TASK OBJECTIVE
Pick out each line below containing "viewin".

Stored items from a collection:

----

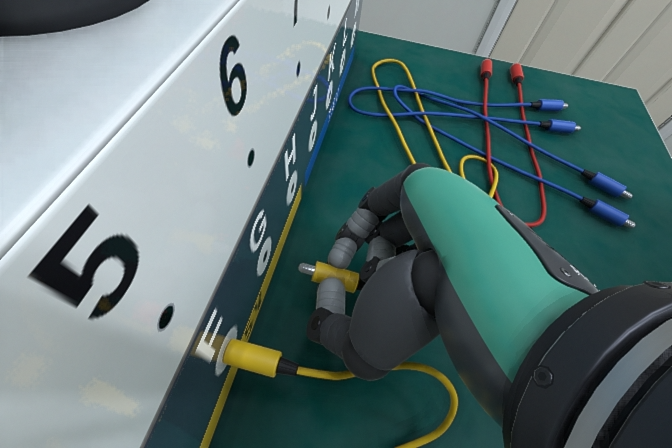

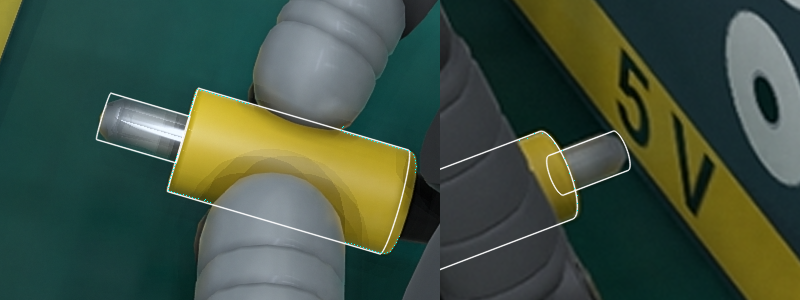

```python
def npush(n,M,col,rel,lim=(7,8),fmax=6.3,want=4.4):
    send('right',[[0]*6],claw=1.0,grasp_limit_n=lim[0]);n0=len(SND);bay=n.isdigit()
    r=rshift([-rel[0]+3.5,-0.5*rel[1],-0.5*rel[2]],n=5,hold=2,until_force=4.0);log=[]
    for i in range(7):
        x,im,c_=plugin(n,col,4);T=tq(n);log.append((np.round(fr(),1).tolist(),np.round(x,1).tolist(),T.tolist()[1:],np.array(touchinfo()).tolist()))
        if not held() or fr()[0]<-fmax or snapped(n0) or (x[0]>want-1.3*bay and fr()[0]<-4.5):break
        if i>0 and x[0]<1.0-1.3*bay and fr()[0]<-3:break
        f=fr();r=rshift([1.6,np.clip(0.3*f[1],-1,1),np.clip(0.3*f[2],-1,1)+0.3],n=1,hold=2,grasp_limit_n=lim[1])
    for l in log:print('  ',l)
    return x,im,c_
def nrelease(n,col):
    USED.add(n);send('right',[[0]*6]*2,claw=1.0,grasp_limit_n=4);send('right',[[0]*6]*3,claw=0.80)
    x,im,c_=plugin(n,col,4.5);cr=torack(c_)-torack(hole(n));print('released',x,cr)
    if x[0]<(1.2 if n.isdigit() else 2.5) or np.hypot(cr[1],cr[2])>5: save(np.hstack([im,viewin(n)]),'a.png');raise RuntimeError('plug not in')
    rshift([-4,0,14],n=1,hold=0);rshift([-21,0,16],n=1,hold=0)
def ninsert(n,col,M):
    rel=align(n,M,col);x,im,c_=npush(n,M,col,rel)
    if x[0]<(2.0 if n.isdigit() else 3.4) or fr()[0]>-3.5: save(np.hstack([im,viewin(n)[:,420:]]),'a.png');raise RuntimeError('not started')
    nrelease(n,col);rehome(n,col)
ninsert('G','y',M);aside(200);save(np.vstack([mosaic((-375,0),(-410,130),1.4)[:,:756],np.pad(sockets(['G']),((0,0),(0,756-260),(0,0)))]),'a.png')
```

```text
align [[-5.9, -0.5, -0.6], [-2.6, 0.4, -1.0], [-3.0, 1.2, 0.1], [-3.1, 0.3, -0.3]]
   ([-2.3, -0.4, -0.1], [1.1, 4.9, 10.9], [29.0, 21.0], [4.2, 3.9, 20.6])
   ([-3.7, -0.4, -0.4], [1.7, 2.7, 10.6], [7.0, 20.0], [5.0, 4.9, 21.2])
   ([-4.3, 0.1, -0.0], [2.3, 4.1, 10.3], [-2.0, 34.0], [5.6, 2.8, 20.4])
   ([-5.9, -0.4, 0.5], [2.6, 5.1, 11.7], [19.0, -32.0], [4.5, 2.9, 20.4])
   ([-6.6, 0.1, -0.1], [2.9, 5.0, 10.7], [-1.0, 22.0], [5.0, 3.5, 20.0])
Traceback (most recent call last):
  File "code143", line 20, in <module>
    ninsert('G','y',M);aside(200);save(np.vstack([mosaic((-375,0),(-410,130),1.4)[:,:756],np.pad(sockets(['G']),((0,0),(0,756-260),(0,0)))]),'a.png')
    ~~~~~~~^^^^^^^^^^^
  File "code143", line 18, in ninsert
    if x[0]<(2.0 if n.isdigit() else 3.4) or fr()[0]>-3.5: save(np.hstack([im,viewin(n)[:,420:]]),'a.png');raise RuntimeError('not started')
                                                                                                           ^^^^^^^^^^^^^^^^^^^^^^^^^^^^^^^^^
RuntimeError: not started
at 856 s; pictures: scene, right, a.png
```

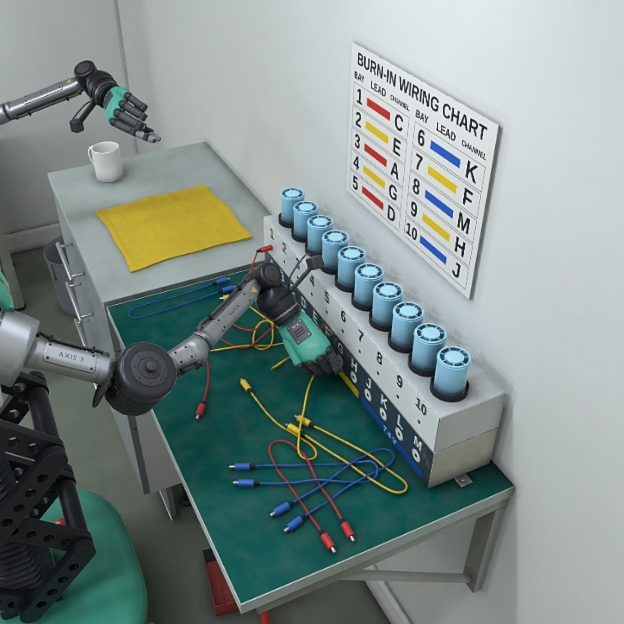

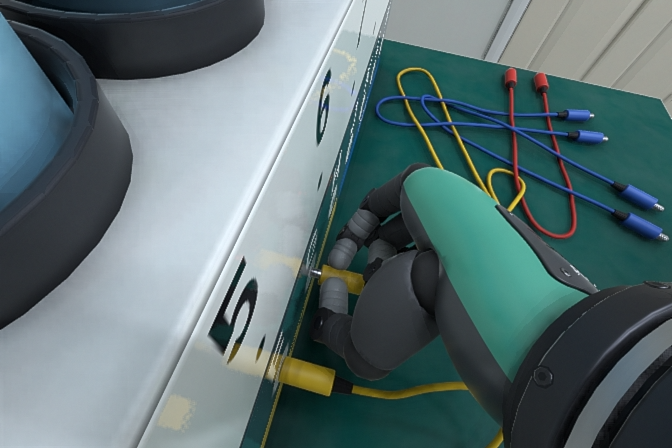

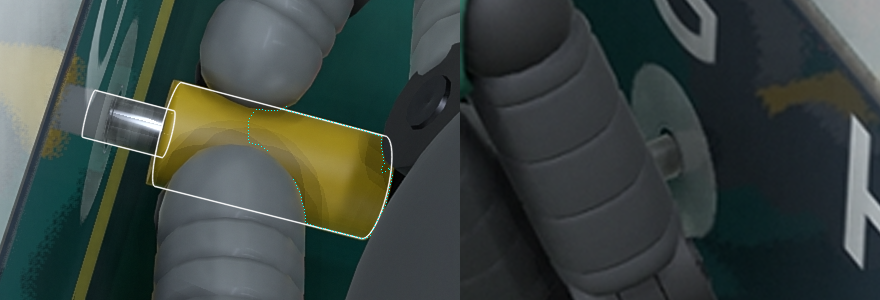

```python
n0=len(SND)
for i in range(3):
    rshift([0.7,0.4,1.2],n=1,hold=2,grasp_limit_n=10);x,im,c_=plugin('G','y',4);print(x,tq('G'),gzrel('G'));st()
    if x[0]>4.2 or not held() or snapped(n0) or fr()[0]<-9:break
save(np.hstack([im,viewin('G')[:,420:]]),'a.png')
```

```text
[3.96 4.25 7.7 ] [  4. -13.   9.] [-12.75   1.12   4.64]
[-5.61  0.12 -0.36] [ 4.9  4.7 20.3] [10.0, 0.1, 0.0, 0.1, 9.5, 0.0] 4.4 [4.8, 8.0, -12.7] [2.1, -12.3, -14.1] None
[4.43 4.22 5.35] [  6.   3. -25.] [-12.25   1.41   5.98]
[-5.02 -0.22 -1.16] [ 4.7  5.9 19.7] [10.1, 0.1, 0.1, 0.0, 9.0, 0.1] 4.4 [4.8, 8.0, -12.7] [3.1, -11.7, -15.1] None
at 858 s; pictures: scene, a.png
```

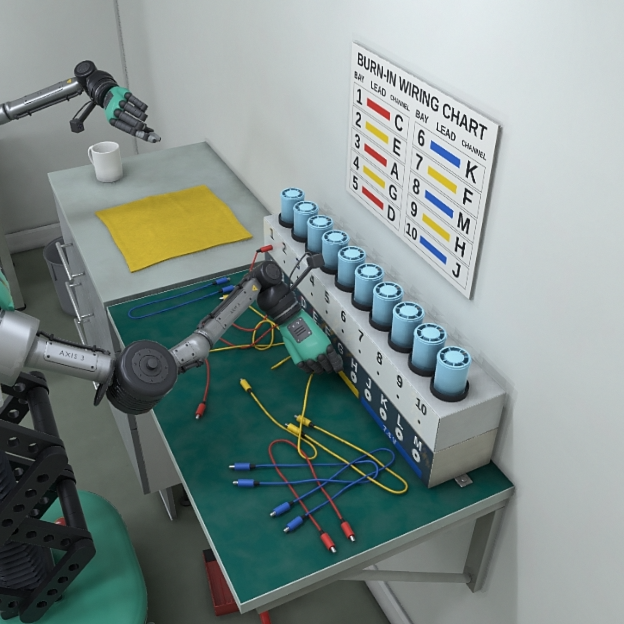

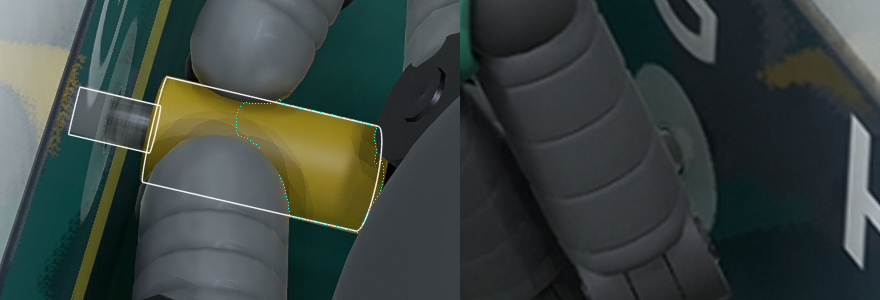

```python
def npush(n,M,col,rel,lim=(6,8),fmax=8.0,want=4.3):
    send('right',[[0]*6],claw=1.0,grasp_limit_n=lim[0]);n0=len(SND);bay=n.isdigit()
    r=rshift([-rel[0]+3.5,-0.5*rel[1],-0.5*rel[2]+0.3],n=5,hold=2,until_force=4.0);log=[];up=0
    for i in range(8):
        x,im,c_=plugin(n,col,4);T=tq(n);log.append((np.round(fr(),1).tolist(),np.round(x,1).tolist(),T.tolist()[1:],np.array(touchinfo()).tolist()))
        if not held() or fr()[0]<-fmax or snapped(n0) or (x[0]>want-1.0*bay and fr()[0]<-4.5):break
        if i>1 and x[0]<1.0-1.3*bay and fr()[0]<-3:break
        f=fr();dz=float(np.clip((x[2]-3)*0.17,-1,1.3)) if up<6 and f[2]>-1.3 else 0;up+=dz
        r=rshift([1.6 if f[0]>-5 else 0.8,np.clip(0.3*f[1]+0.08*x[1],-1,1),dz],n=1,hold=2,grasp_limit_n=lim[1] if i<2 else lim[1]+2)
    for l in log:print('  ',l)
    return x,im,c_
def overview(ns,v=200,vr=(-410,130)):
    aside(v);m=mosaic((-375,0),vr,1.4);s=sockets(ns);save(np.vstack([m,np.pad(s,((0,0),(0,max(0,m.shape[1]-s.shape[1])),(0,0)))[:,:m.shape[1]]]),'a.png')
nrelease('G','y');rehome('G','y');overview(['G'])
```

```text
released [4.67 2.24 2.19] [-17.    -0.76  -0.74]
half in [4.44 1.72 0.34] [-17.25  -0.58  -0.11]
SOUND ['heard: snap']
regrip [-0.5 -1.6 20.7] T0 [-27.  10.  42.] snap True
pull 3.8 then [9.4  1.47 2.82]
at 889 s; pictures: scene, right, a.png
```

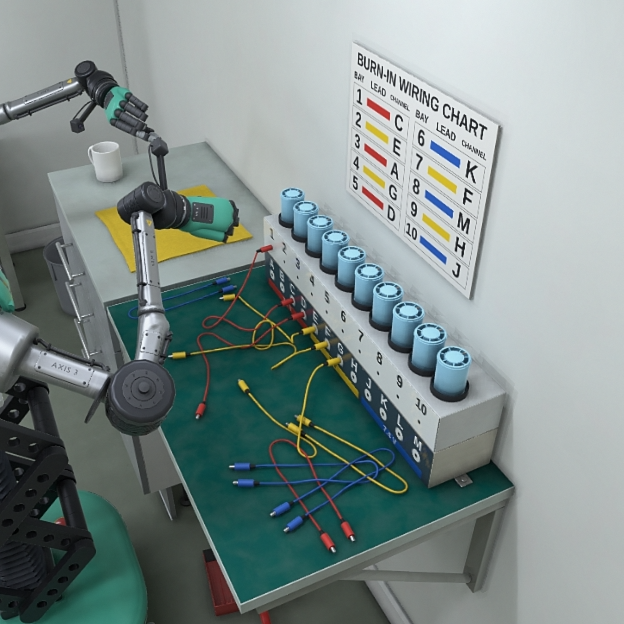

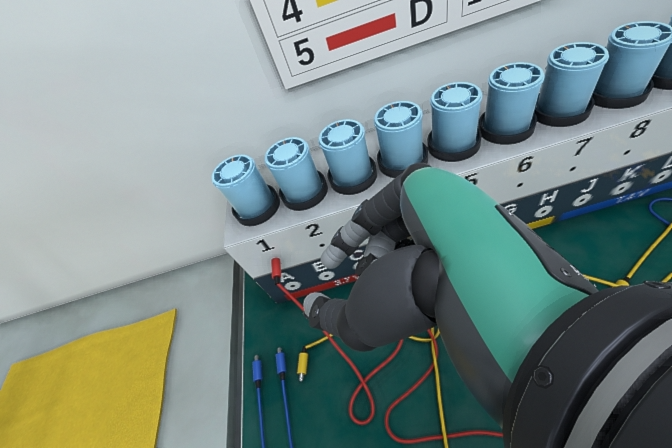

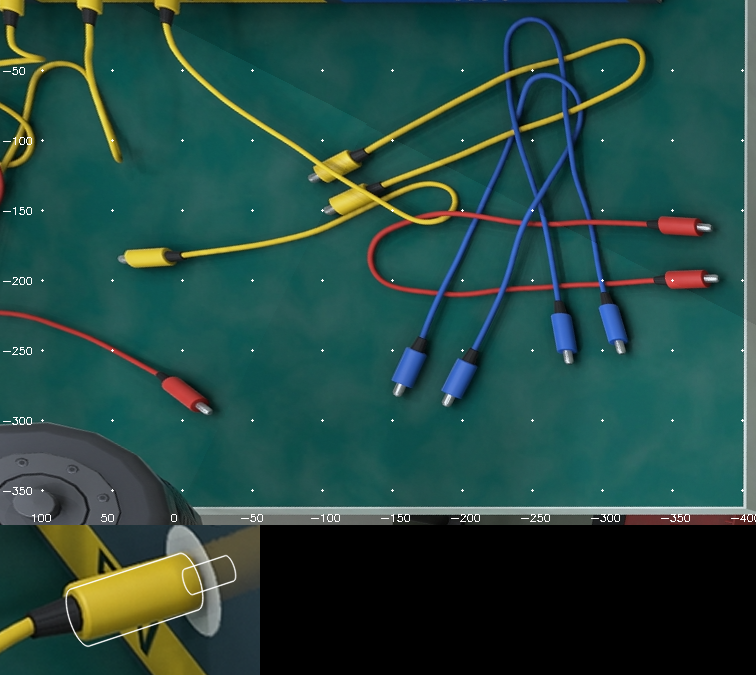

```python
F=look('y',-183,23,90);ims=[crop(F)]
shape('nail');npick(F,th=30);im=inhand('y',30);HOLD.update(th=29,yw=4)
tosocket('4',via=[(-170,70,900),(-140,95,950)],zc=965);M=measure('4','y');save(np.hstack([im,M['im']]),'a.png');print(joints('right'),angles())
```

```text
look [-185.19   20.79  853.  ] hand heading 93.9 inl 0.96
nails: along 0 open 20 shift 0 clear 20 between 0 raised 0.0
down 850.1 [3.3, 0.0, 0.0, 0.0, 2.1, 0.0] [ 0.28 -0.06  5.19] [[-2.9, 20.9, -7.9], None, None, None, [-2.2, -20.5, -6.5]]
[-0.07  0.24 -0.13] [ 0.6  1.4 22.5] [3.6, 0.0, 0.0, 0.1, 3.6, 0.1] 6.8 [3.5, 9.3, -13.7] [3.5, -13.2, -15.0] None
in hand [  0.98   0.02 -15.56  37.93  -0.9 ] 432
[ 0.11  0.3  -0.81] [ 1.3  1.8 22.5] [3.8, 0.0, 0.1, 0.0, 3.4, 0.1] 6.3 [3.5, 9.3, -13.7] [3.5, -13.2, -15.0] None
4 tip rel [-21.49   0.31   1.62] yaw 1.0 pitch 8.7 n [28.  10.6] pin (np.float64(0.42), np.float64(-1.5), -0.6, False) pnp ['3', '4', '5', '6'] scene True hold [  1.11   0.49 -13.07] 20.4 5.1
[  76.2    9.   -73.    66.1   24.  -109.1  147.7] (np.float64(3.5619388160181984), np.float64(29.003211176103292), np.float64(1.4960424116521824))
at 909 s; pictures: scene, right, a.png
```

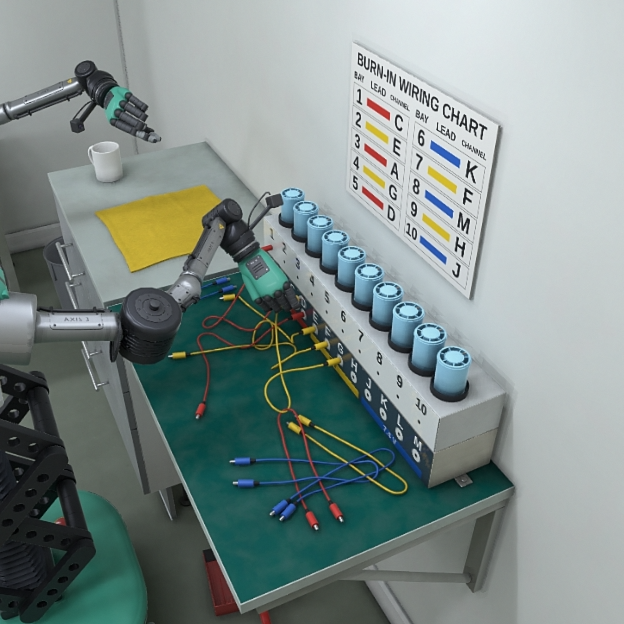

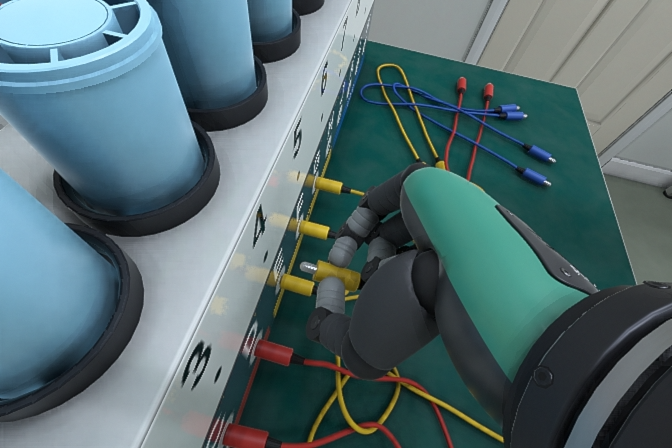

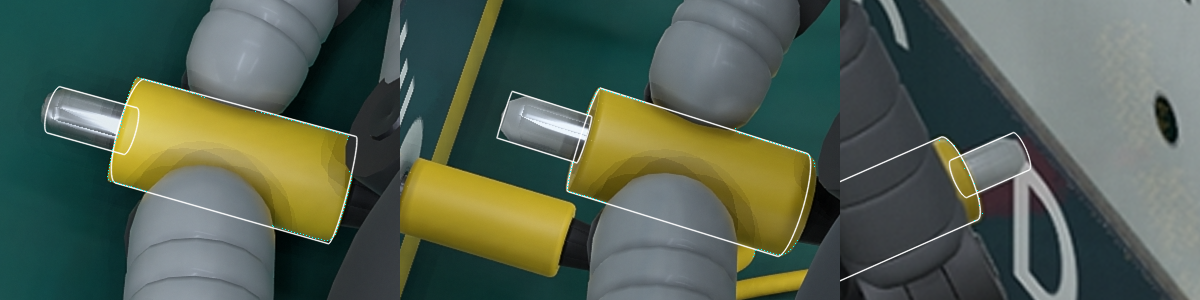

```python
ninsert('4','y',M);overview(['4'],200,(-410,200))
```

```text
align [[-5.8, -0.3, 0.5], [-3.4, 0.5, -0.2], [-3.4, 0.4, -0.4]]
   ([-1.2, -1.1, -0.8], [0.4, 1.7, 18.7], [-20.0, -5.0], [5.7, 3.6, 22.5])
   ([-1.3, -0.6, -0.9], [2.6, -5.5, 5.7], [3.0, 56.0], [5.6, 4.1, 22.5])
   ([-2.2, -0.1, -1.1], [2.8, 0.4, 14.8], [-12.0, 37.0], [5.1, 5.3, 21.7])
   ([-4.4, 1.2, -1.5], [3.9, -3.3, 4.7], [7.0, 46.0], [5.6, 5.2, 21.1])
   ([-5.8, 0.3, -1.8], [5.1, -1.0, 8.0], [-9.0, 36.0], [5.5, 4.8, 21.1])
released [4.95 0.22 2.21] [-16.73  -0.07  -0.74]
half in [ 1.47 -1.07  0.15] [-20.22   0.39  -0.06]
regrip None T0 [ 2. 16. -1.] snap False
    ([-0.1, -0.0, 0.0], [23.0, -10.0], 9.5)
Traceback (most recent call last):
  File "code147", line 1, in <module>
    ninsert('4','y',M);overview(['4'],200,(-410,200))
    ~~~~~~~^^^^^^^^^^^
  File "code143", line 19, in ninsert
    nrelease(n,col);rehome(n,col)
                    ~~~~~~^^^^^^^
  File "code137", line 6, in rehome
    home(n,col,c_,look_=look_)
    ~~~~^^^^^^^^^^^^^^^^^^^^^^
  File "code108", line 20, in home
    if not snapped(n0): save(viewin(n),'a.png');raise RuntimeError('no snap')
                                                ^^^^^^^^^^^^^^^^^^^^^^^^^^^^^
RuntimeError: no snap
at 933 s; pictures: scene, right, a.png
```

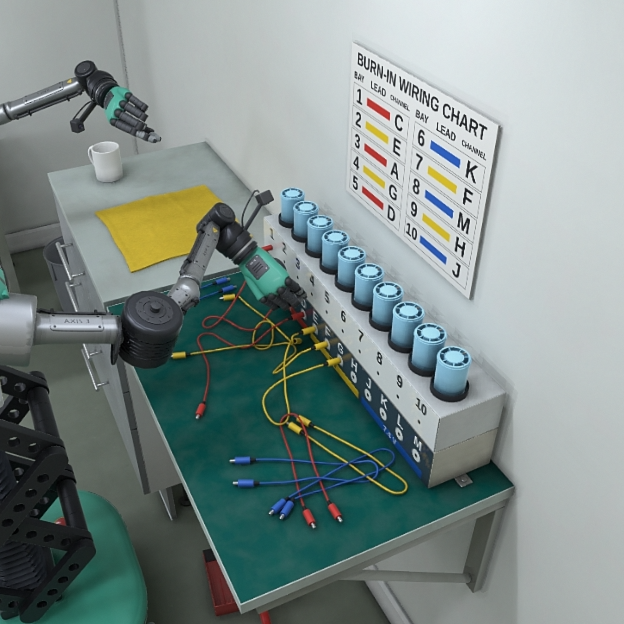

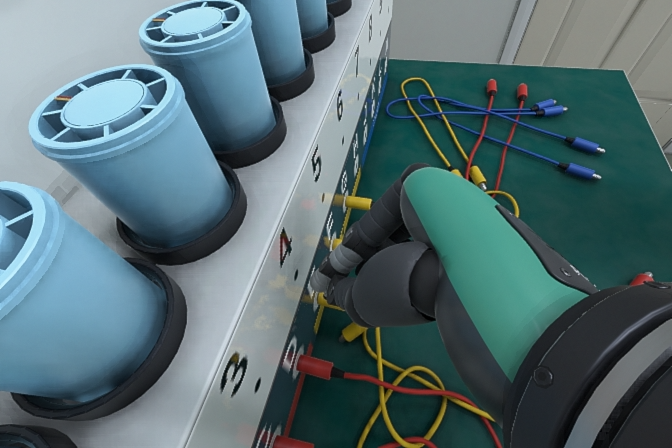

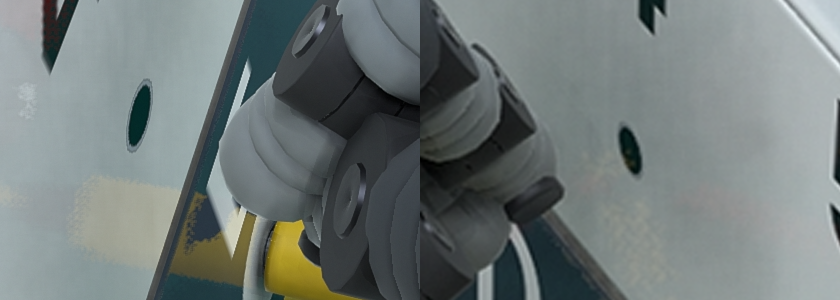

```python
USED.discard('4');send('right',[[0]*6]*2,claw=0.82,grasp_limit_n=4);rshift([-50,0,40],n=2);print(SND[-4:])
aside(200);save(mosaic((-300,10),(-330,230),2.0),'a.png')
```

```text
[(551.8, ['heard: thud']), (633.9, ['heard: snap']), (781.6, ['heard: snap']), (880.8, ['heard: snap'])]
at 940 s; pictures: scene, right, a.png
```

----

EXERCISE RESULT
    if x[0]<(1.2 if n.isdigit() else 2.5) or np.hypot(cr[1],cr[2])>5: save(np.hstack([im,viewin(n)]),'a.png');raise RuntimeError('plug not in')
    if x[0]<(2.0 if n.isdigit() else 3.4) or fr()[0]>-3.5: save(np.hstack([im,viewin(n)[:,420:]]),'a.png');raise RuntimeError('not started')
    if x[0]<(2.0 if n.isdigit() else 3.4) or fr()[0]>-3.5: save(np.hstack([im,viewin(n)[:,420:]]),'a.png');raise RuntimeError('not started')
save(np.hstack([im,viewin('G')[:,420:]]),'a.png')
    if not snapped(n0): save(viewin(n),'a.png');raise RuntimeError('no snap')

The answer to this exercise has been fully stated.